Easily one of the most comprehensive reviews of aviations impact on the environment, 'Plane Truth' has all the facts required to destroy the aviation industrys arguments for expansion.
Author Rose Bridger is clear that we cannot have endless aviation expansion by simply creating quieter and more efficient planes. The effect of more efficient planes is minimal at best and profit seeking greenwash at worst. The chapter on alternative fuels is one of the best as Rose proves that alternative fuels such as biofuel and others are both unproven and totally unsustainable.
Despite the introduction of cheaper flights over the last two decades Rose points out that "flight remains the preserve of a small minority, who are, in global terms, affluent" but yet the impact of these emissions has implications for everyone.
Rose picks apart the economic case for expansion by for example looking at the tourism deficit in the UK which highlights how more money actually leaves the UK through aviation than income made from inbound tourists. She also highlights how the aviation industry is one of the most subsidised industrys here in the UK but also in the US and other countries round the world. In the UK aviation pays no VAT and is exempt from paying tax on its fuel.
Do we as a country want to protect lifestyle habits of primarily the rich while devastating efforts to combat climate change in the process? After reading this book the answer to this question is a big fat NO.
Plane Stupid have been back in the news again recently after the interim report on future aviation policy was published. Here is an article one of our members wrote in The Guardian.
Deja vu or political incompetence? The Independent on Sunday has revealed that Tuesday's interim report on the future of the UK's airport expansion policy, chaired by Howard Davies, will set out three options for extra capacity in the south-east, and they all involve the expansion of Heathrow. Like it or not, we're back where we were in 2009 when the Labour government supported Heathrow expansion. But we didn't need it then and we don't need it now.

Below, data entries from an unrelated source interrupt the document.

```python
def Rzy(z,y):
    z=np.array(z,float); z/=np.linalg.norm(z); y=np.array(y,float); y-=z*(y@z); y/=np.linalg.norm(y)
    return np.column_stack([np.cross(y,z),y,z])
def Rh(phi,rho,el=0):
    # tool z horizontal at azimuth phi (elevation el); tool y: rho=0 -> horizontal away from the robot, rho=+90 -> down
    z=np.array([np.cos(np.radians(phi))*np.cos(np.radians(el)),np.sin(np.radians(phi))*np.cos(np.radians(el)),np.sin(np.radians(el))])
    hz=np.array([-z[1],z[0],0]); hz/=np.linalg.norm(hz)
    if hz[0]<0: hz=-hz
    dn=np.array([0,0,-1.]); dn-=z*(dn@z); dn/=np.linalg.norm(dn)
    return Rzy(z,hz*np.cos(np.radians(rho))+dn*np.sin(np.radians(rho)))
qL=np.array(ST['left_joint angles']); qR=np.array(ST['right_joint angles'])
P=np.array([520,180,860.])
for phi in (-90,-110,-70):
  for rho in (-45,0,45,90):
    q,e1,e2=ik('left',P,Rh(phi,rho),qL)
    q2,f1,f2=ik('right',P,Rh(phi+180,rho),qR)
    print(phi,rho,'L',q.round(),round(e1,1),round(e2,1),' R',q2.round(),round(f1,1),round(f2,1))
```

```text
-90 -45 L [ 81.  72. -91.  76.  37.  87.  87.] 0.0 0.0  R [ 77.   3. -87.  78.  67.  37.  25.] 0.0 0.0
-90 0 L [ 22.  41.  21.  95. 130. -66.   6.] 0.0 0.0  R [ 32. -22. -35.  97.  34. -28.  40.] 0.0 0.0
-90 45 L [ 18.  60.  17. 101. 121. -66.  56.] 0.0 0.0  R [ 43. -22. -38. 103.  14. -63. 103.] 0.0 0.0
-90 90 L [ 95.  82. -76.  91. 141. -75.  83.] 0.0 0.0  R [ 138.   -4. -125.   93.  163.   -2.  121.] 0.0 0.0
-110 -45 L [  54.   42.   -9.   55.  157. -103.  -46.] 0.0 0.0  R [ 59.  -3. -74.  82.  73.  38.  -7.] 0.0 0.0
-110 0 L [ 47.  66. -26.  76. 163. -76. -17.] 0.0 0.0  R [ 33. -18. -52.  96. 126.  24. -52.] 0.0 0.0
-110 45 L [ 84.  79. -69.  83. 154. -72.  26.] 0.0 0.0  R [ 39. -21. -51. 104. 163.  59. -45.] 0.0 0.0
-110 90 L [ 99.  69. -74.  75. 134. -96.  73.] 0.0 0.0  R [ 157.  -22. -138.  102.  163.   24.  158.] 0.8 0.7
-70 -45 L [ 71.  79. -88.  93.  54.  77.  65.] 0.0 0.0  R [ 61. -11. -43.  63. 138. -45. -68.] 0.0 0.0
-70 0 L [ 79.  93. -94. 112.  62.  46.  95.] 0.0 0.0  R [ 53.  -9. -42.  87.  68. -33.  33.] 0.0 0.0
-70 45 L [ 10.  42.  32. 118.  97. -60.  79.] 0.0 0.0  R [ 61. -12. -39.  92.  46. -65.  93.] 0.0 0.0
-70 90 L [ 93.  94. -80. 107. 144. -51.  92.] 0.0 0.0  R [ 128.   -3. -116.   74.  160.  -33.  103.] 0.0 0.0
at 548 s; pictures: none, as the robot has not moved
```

How have we got here? Over the last few years, since the decision of government to rule out expansion at Heathrow and at the other major airports in the south-east, we have seen a massive corporate lobbying campaign. Heathrow has spent millions of pounds on lobbying for expansion, some of which you may have seen in advertised in newspapers and on the London tube.
All this corporate lobbying has resulted in a hijacking of the debate, convincing the public that we are facing an aviation capacity crisis. This has never been true and is something that Davies is said to be pointing out in his report.
The truth is that Heathrow has long been Europe's biggest hub airport. Already more passengers fly in and out of London than any other city in the world, and the airport has more flights to the top business destinations than any other in Europe. A study published in April this year by Hacan, which campaigns against noise at Heathrow, showed that nine of the 10 top destinations served by the airport are shorthaul. Plenty of capacity could become available if we moved most of these journeys to alternative and less polluting methods of travel, such as rail on routes from London to Paris and Edinburgh, which are the fifth and sixth most popular destinations.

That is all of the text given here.